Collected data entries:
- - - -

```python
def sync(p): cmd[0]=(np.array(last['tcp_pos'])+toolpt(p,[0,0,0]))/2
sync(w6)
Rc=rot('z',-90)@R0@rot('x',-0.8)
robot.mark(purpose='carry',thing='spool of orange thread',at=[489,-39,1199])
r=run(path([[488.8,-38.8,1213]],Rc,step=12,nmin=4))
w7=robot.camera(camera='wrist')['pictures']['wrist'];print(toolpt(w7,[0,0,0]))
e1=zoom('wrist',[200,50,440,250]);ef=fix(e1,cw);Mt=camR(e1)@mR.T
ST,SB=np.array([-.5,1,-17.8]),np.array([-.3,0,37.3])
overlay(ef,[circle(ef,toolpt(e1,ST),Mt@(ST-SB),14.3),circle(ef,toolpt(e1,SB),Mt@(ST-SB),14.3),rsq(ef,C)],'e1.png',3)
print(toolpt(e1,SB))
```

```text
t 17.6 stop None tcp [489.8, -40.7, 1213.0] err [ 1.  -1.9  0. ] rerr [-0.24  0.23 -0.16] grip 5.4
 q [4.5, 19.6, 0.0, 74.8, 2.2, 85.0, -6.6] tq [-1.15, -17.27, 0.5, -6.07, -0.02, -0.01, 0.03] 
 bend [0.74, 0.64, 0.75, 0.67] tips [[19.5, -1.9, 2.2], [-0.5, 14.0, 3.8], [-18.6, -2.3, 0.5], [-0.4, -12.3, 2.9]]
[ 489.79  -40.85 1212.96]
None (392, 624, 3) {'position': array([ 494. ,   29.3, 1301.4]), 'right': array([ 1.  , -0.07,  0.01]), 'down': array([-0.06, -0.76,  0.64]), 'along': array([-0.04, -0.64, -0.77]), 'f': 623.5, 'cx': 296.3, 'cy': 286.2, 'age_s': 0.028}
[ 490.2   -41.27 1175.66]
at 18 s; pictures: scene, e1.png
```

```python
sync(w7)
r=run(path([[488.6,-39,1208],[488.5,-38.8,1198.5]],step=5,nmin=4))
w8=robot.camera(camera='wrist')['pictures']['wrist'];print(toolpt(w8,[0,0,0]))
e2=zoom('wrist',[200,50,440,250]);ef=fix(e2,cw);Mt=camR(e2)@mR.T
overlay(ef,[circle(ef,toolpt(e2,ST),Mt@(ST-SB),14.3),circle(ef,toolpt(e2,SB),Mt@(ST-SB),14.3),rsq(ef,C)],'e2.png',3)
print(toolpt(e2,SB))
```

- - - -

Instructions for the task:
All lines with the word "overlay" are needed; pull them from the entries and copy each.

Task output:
overlay(ef,[circle(ef,toolpt(e1,ST),Mt@(ST-SB),14.3),circle(ef,toolpt(e1,SB),Mt@(ST-SB),14.3),rsq(ef,C)],'e1.png',3)
overlay(ef,[circle(ef,toolpt(e2,ST),Mt@(ST-SB),14.3),circle(ef,toolpt(e2,SB),Mt@(ST-SB),14.3),rsq(ef,C)],'e2.png',3)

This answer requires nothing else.